Professor Susan Hazeldean to receive LGBTQ+ Inclusive Excellence Award from AALS

10/29/2019

Professor Susan Hazeldean, founder and director of the Brooklyn Law School LGBT Advocacy Clinic, will receive the inaugural LGBTQ+ Inclusive Excellence Award from the Association of American Law Schools (AALS) Sexual Orientation and Gender Identity Issues Section. The award will be presented at the AALS Annual Meeting in Washington, D.C., in January.

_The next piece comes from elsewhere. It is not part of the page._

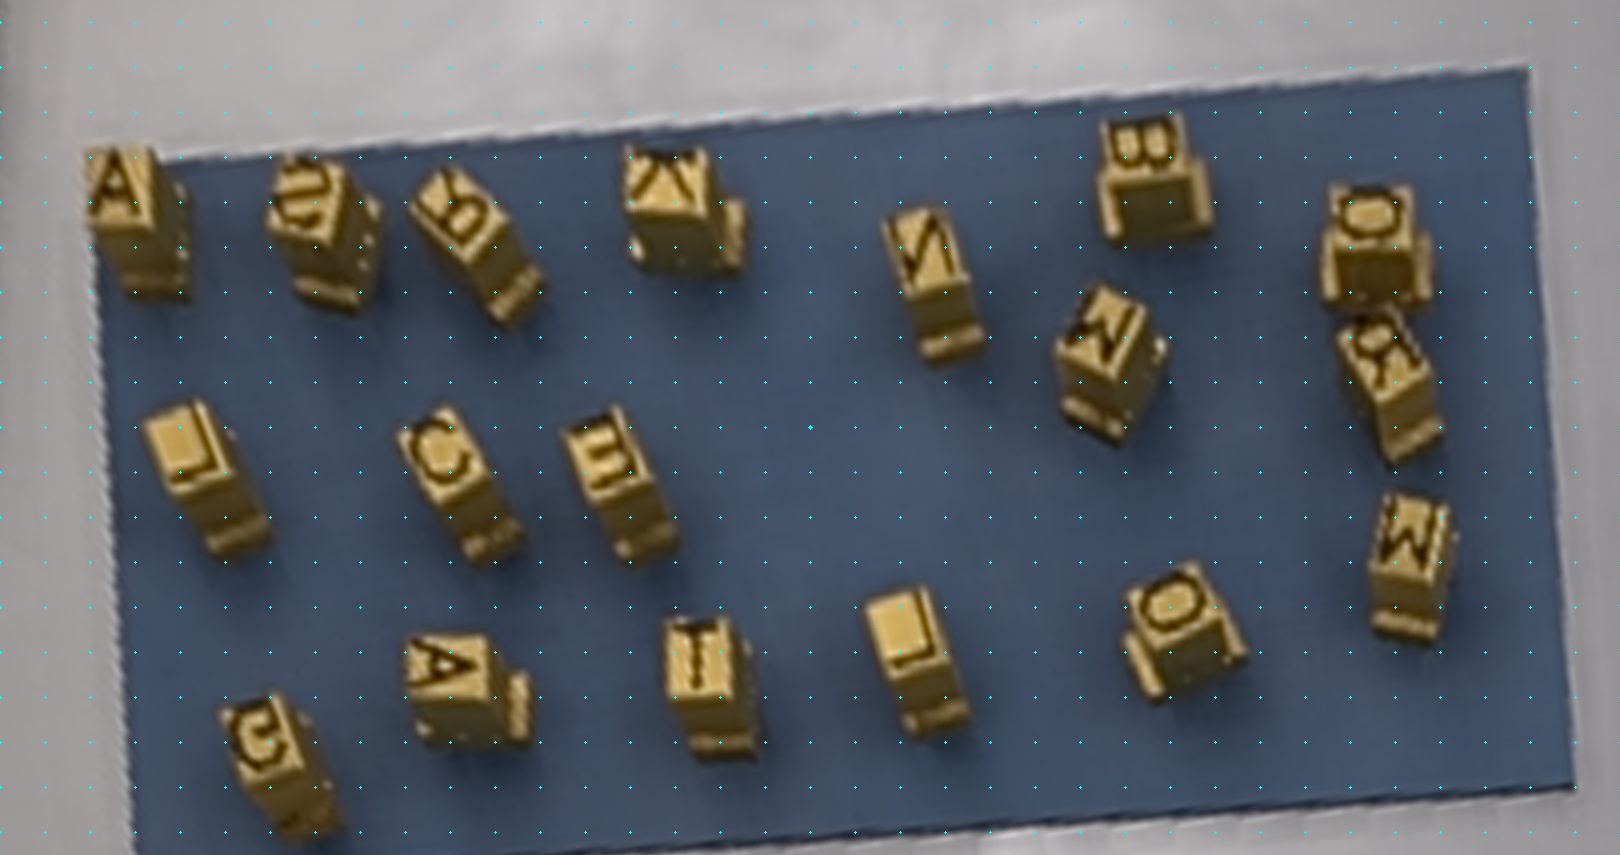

Hazeldean’s teaching, scholarship, and law practice focus on gender, sexual orientation, immigration, and civil rights. Under her direction, students in the LGBT Advocacy Clinic represent clients who face discrimination based on their sexual orientation or gender identity. The clinic has achieved significant and historic victories, including a $100,000 settlement for a transgender woman who was raped by an inmate in a New York State prison after corrections officers failed to take reasonable steps to protect her from sexual assault. Clinic students also won asylum for a gay man from Africa who had faced brutal lifelong persecution because of his sexual orientation.

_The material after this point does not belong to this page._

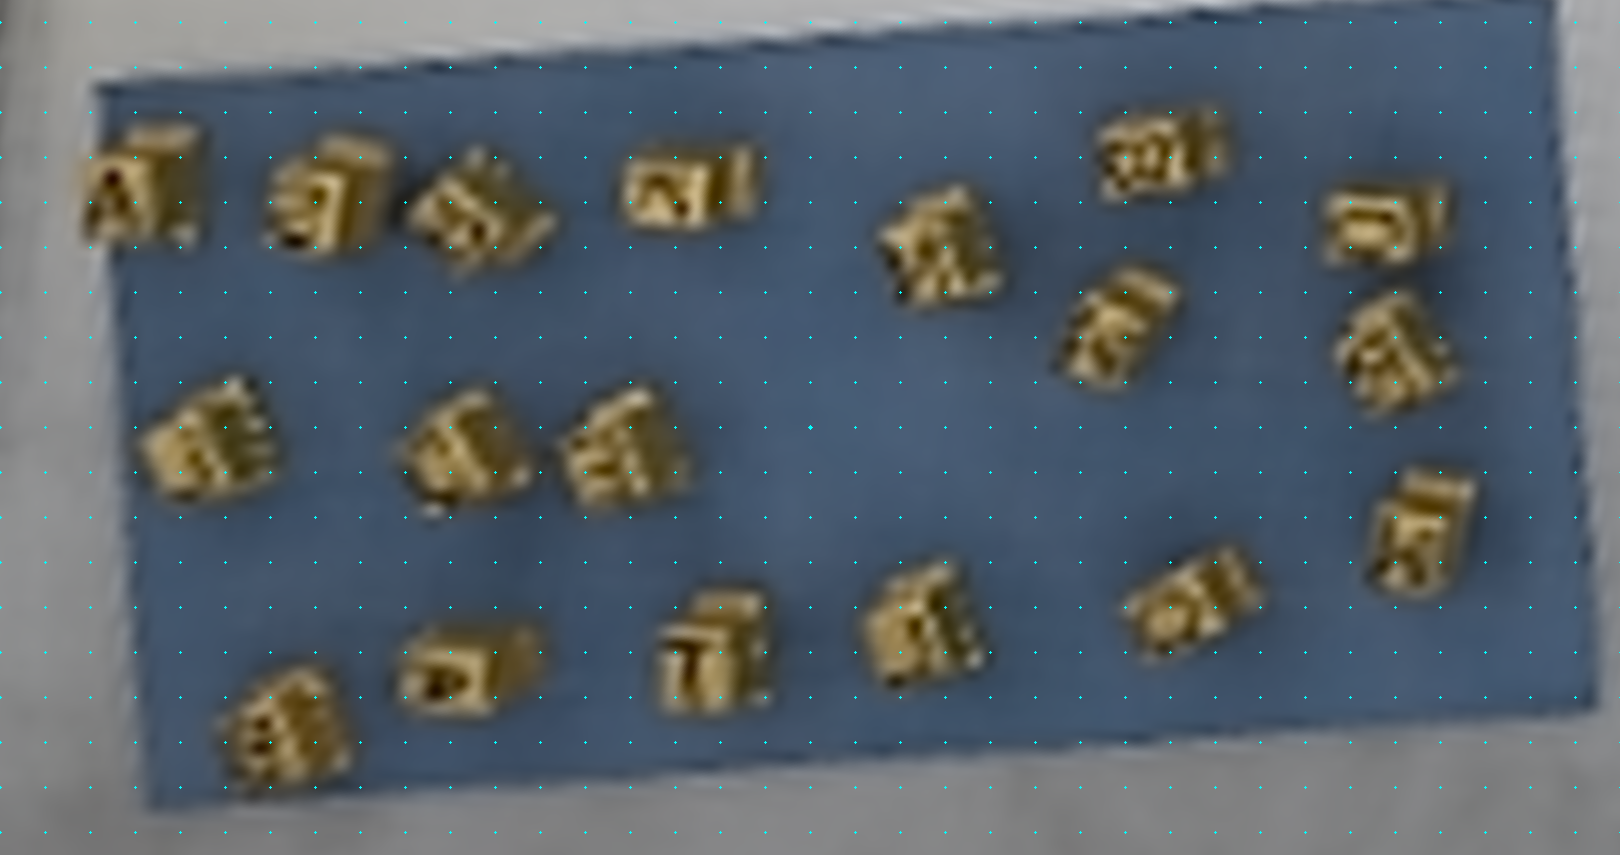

“We are thrilled to congratulate Professor Hazeldean on this richly deserved honor,” said Professor Stacy Caplow, Associate Dean of Experiential Education. “Since she joined the Law School just three years ago, she has proven herself to be an exceptional leader in advancing LGBTQ+ rights and clinical education and makes it clear to our students, faculty, and staff that inclusion of LGBTQ+ people is a vital part of our mission at Brooklyn Law School. It is wonderful that with this award, the national community will now know more about her important work.”

Previously, Hazeldean taught at Cornell Law School, where she directed the LGBT clinic. She has also taught at Yale Law School, where she served as a Robert M. Cover Fellow in the Worker and Immigrant Rights Advocacy Clinic. At Yale, she supervised students who represented immigrants and low-wage workers in civil rights actions and engaged in policy work and community-based advocacy. Prior to her academic career, Hazeldean directed the Peter Cicchino Youth Project at the Urban Justice Center in New York, providing free legal representation to homeless and at-risk LGBT youth in matters related to immigration, foster care, public benefits, and family law.

Hazeldean’s most recent article “Privacy as Pretext,” in which she uses legal privacy theory to argue that allowing transgender people into gendered facilities does not undermine privacy in any legally cognizable sense, is forthcoming in the Cornell Law Review.